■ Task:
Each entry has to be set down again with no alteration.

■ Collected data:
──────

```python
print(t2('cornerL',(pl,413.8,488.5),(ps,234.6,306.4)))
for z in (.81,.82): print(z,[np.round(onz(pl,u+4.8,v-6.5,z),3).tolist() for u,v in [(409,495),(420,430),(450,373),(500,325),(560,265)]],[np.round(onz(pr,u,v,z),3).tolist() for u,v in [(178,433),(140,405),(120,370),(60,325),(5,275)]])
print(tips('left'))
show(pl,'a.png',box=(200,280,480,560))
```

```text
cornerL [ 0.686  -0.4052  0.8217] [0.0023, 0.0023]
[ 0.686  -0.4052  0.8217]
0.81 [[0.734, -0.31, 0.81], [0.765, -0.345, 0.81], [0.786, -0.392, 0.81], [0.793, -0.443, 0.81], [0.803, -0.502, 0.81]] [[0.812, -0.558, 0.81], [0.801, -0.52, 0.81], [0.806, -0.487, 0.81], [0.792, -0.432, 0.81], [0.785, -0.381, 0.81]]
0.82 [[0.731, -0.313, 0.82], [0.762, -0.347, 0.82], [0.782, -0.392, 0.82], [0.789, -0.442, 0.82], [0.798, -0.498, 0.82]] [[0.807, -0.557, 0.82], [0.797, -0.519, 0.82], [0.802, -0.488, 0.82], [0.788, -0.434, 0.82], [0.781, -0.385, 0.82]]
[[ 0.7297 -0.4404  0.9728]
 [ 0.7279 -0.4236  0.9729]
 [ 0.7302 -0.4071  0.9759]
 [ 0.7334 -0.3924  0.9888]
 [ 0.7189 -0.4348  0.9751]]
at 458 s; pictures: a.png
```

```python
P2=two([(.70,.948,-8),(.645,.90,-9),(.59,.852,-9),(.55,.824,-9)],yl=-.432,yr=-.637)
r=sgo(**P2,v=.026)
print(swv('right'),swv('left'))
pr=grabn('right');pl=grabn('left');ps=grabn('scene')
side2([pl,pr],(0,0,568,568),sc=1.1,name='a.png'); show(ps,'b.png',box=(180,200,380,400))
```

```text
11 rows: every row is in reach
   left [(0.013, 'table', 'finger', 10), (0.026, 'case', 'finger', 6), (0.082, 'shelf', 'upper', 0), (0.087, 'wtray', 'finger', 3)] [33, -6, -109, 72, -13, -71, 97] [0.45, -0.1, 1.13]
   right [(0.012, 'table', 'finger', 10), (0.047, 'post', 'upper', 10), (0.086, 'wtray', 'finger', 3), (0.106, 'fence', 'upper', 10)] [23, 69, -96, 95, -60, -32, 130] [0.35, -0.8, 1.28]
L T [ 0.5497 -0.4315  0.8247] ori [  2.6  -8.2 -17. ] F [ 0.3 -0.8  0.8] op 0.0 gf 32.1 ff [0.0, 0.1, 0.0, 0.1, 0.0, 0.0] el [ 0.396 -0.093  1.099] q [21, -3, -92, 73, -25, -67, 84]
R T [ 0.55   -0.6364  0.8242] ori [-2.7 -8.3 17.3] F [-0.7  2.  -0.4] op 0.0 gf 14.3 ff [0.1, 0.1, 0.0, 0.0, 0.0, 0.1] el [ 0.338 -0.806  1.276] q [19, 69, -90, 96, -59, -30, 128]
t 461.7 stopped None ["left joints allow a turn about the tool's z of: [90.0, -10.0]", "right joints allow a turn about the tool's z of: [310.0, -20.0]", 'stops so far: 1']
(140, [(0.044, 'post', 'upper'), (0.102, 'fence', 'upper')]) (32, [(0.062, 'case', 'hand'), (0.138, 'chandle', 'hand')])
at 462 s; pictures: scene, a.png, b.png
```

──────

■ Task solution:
```python
print(t2('cornerL',(pl,413.8,488.5),(ps,234.6,306.4)))
for z in (.81,.82): print(z,[np.round(onz(pl,u+4.8,v-6.5,z),3).tolist() for u,v in [(409,495),(420,430),(450,373),(500,325),(560,265)]],[np.round(onz(pr,u,v,z),3).tolist() for u,v in [(178,433),(140,405),(120,370),(60,325),(5,275)]])
print(tips('left'))
show(pl,'a.png',box=(200,280,480,560))
```

```text
cornerL [ 0.686  -0.4052  0.8217] [0.0023, 0.0023]
[ 0.686  -0.4052  0.8217]
0.81 [[0.734, -0.31, 0.81], [0.765, -0.345, 0.81], [0.786, -0.392, 0.81], [0.793, -0.443, 0.81], [0.803, -0.502, 0.81]] [[0.812, -0.558, 0.81], [0.801, -0.52, 0.81], [0.806, -0.487, 0.81], [0.792, -0.432, 0.81], [0.785, -0.381, 0.81]]
0.82 [[0.731, -0.313, 0.82], [0.762, -0.347, 0.82], [0.782, -0.392, 0.82], [0.789, -0.442, 0.82], [0.798, -0.498, 0.82]] [[0.807, -0.557, 0.82], [0.797, -0.519, 0.82], [0.802, -0.488, 0.82], [0.788, -0.434, 0.82], [0.781, -0.385, 0.82]]
[[ 0.7297 -0.4404  0.9728]
 [ 0.7279 -0.4236  0.9729]
 [ 0.7302 -0.4071  0.9759]
 [ 0.7334 -0.3924  0.9888]
 [ 0.7189 -0.4348  0.9751]]
at 458 s; pictures: a.png
```

```python
P2=two([(.70,.948,-8),(.645,.90,-9),(.59,.852,-9),(.55,.824,-9)],yl=-.432,yr=-.637)
r=sgo(**P2,v=.026)
print(swv('right'),swv('left'))
pr=grabn('right');pl=grabn('left');ps=grabn('scene')
side2([pl,pr],(0,0,568,568),sc=1.1,name='a.png'); show(ps,'b.png',box=(180,200,380,400))
```

```text
11 rows: every row is in reach
   left [(0.013, 'table', 'finger', 10), (0.026, 'case', 'finger', 6), (0.082, 'shelf', 'upper', 0), (0.087, 'wtray', 'finger', 3)] [33, -6, -109, 72, -13, -71, 97] [0.45, -0.1, 1.13]
   right [(0.012, 'table', 'finger', 10), (0.047, 'post', 'upper', 10), (0.086, 'wtray', 'finger', 3), (0.106, 'fence', 'upper', 10)] [23, 69, -96, 95, -60, -32, 130] [0.35, -0.8, 1.28]
L T [ 0.5497 -0.4315  0.8247] ori [  2.6  -8.2 -17. ] F [ 0.3 -0.8  0.8] op 0.0 gf 32.1 ff [0.0, 0.1, 0.0, 0.1, 0.0, 0.0] el [ 0.396 -0.093  1.099] q [21, -3, -92, 73, -25, -67, 84]
R T [ 0.55   -0.6364  0.8242] ori [-2.7 -8.3 17.3] F [-0.7  2.  -0.4] op 0.0 gf 14.3 ff [0.1, 0.1, 0.0, 0.0, 0.0, 0.1] el [ 0.338 -0.806  1.276] q [19, 69, -90, 96, -59, -30, 128]
t 461.7 stopped None ["left joints allow a turn about the tool's z of: [90.0, -10.0]", "right joints allow a turn about the tool's z of: [310.0, -20.0]", 'stops so far: 1']
(140, [(0.044, 'post', 'upper'), (0.102, 'fence', 'upper')]) (32, [(0.062, 'case', 'hand'), (0.138, 'chandle', 'hand')])
at 462 s; pictures: scene, a.png, b.png
```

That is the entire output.